Я поспешил дальше, однако не смог отказать себе в удовольствии обернуться на башню еще несколько раз. Вот почему я не единожды споткнулся о булыжники, которые зачем-то выковыряли из земли и сложили разновысокими пирамидками. В углублениях на дороге собралась дождевая вода, а там, где она успела высохнуть, возникли отвратительного вида сточные ямы, полные глины, песка и всяческой дряни. Рассыпанный набор, разлитая типографская краска. Как будто некий цензор приказал «Хватит!» — и велел начать все сначала.
На мостовой дыр было еще больше, так что если какой-нибудь автомобиль и отваживался ехать по ней, то ему приходилось двигаться очень медленно и забавно вилять из стороны в сторону. За поворотом на Венцигову улица оказалась совсем разбита, ямки и ямищи сменились слоем черной грязи, над которой кое-где возвышались каменные островки с причудливыми полузатопленными краями. Пока это удавалось, я перепрыгивал с одного островка на другой, а потом мне пришлось довольствоваться самыми высокими грязевыми кочками.
За углом здания медицинского факультета я увидел храм. Мостовая тут пропала окончательно, будто ее никогда и не было. Однако взамен появилась укатанная дорога, которая привлекла мое внимание тем, что ее колеи были напрочь лишены следов от автомобильных шин. Словно бы по ней ездили только на телегах. Я поднял один из редких уже булыжников — меня заинтересовал его цвет. Не серый, белый или красноватый, как ниже в городе. Здесь, на вершине холма, обработанный мастеровым камень пронизывали зеленоватые жилки.
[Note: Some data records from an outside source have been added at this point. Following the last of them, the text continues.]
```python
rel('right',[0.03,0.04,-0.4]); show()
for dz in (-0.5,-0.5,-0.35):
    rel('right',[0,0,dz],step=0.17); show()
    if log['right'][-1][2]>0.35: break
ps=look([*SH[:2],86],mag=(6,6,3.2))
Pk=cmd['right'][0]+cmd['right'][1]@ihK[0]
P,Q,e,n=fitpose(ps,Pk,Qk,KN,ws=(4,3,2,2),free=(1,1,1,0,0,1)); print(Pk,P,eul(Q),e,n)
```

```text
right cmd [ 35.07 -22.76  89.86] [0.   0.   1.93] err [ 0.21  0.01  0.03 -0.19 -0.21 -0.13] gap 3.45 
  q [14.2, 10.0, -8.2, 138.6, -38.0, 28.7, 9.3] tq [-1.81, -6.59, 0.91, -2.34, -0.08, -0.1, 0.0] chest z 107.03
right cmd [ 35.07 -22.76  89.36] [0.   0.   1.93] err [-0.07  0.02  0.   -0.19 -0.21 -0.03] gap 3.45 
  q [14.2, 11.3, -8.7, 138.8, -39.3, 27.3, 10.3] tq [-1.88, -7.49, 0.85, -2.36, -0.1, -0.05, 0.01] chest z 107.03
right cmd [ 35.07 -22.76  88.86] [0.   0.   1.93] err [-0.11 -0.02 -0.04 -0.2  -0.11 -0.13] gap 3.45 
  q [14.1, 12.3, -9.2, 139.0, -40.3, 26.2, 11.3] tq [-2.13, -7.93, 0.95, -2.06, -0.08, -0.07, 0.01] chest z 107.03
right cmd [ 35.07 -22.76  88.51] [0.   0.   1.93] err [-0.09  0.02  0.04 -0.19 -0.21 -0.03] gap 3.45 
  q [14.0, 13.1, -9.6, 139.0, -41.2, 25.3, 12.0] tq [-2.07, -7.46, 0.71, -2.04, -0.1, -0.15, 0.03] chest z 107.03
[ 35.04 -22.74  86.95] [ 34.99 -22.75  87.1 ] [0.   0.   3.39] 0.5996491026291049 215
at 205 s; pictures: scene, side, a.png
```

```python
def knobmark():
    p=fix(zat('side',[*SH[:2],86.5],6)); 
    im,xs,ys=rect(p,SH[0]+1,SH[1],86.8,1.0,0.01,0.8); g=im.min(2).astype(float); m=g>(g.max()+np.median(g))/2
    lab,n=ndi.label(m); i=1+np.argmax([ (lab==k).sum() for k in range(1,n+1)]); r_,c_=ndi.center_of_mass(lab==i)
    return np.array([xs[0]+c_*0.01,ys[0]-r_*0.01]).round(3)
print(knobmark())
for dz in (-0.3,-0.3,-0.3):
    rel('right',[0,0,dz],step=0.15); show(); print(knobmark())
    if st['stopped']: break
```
Камни, которыми были разбиты окна пражских архитекторов, брали отсюда.
Я услышал что-то вроде нетерпеливого вздоха и поднял голову. Передо мной во всей своей торжественной красе высился храм Пресвятой Девы Марии и Святого Карла Великого на Карлове, шестой храм пражского Семихрамья. Солнечные лучи почти отвесно падали на три медных купола, и фонари и маковки горели, словно костры на верхушке легендарного маяка. Во второй раз за день мне пришлось закрыть разболевшиеся глаза. Когда они наконец привыкли к этому неземному сиянию и я смог широко открыть их, то увидел Розету.
Она стояла в дверях северного портала на том же месте, где в прошлый раз стоял Гмюнд, и смотрела прямо на меня. На ней было длинное черное одеяние, придававшее ей сходство с монашкой — правда, с монашкой, не покрывшей голову. Распущенные волосы обрамляли худое бледное лицо и падали на плечи и грудь. Ее взгляд ничего не выражал: на меня смотрели пустые глаза, и это было так непривычно, что наводило на мысль о нарочитости… и вдобавок эти свирепо поджатые — а прежде такие манящие — губы. Она изменилась, стала чужой и неприступной, такой, какой я ее уже однажды видел… Да, именно эта женщина стояла тогда в окне Главовского института. От ее красоты веяло ужасом.